Lily of the valley (Convallaria majalis) is not a true lily; It actually belongs to the asparagus family, although its foliage is reminiscent of lilies. Medium green leaves, about 5 to 10 inches long and 1 to 3 inches wide, arching from the center of a clump. Dainty, fragrant, white flowers rise on long stalks from clusters of leaves in spring, and orange-red berries appear later in fall when different cultivars are planted for cross-pollination. Don’t be fooled by the delicate appearance of the bell-shaped flowers of the lily of the valley. This is a hardy ground cover that will gradually but persistently spread to form dense colonies.
Lily of the valley can be planted by root divisions, potted plants, or seeds in the fall, although spring planting is also acceptable. It is considered invasive in much of the Midwest and Northeast, where planting may be strongly discouraged or even banned. Be aware that lily of the valley is toxic to humans, as well as dogs, cats and horses.2 It contains glycosides and saponins that can cause heart problems and indigestion if large amounts are eaten. The consumption of the berries by children is the most common cause of poisoning, deaths are possible.
Lily of the valley care
Lily of the valley will grow vigorously in almost any location with some shade. In fact, gardeners often use it under trees where many other plants don’t grow because of the shade. Plant the rhizomes about 6 inches apart, with the growth buds buried about 1/2 inch deep.
This plant needs little attention to thrive once established. It is a long-lived plant that does not suffer from serious pest or disease problems. Plan to water during dry periods. Even when flowering has shrunk on older plants, it is beneficial to dig up and divide them to refresh their growth.
Plant lilies of the valley in partial sun to full shade. Direct morning sun is fine, but the plant needs protection from the harsh afternoon sun. And if you live in a warmer part of the growing zones, full shade is best.
Lily of the valley prefers organically rich soil with good drainage. But it can grow in a range of soil types, including clay soil. It likes an acidic to neutral soil pH, but also tolerates slightly alkaline soils.
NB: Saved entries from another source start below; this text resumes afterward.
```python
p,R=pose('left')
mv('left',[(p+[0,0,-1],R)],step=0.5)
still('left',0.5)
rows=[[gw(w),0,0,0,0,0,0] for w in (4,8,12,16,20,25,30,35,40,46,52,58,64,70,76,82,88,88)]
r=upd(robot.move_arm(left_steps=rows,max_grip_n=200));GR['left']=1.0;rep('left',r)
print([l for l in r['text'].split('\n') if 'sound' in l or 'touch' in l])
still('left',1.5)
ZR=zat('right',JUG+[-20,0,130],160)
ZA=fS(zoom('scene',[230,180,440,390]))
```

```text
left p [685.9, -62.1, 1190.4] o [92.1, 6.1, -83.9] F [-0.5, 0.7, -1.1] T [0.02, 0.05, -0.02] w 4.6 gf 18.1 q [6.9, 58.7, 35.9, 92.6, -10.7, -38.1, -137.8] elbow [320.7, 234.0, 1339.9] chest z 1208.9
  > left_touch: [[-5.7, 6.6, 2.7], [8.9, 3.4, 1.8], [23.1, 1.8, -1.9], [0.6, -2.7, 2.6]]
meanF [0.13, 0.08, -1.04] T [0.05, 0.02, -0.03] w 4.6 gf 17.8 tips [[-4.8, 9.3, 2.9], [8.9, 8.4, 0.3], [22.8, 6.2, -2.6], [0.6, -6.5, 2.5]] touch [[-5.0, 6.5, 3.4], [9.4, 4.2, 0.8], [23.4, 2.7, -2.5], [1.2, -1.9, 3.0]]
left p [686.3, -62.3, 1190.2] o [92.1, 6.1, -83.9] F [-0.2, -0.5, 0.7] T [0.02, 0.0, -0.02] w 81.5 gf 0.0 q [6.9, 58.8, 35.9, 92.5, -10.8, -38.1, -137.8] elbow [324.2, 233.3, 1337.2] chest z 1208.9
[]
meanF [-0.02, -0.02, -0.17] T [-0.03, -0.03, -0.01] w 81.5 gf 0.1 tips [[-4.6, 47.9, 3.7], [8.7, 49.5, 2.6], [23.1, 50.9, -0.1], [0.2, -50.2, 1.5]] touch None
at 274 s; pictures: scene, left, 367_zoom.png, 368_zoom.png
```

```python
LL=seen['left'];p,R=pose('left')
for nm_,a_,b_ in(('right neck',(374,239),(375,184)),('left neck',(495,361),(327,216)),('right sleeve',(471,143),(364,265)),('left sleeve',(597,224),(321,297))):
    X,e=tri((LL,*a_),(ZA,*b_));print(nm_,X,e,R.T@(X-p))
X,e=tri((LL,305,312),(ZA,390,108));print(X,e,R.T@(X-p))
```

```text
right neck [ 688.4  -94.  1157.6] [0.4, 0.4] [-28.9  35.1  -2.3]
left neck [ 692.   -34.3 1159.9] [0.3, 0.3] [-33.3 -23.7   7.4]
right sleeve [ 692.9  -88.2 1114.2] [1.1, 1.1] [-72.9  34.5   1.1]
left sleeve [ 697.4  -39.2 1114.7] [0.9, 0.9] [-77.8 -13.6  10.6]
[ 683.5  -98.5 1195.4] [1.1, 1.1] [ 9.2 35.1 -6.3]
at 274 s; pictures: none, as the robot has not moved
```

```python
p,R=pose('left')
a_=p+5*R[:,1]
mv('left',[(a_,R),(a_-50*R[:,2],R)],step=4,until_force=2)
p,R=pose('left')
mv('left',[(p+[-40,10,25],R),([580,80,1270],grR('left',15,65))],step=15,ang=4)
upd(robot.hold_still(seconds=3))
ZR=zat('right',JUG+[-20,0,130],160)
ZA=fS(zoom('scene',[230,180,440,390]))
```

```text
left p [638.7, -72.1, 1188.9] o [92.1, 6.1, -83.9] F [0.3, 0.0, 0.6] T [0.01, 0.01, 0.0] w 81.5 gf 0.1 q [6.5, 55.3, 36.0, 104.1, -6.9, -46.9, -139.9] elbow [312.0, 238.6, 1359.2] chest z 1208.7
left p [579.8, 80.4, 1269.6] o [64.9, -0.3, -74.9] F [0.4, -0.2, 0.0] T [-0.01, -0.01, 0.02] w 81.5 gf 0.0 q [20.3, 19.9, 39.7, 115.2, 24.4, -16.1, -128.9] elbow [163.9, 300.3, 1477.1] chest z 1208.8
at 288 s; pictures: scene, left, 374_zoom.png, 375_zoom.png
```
This plant prefers consistently moist but not soggy soil. Water whenever the soil begins to dry out due to lack of rain and/or hot weather. Too dry soil hinders the growth and flowering of the plant.
temperature and humidity
Lily of the valley prefers mild conditions with average humidity. Temperatures between 60 and 70 degrees Fahrenheit are best. The plant does not do well in dry, hot climates. And even in mild climates, it could die off during the hottest summer months. This usually won’t kill the plant; it generally returns the following spring.
Lily of the valley does not usually need fertilizer unless you have poor soil. If your soil is lacking in nutrients, you can add a slow-release granular fertilizer in the spring. Follow product label directions for amount to use.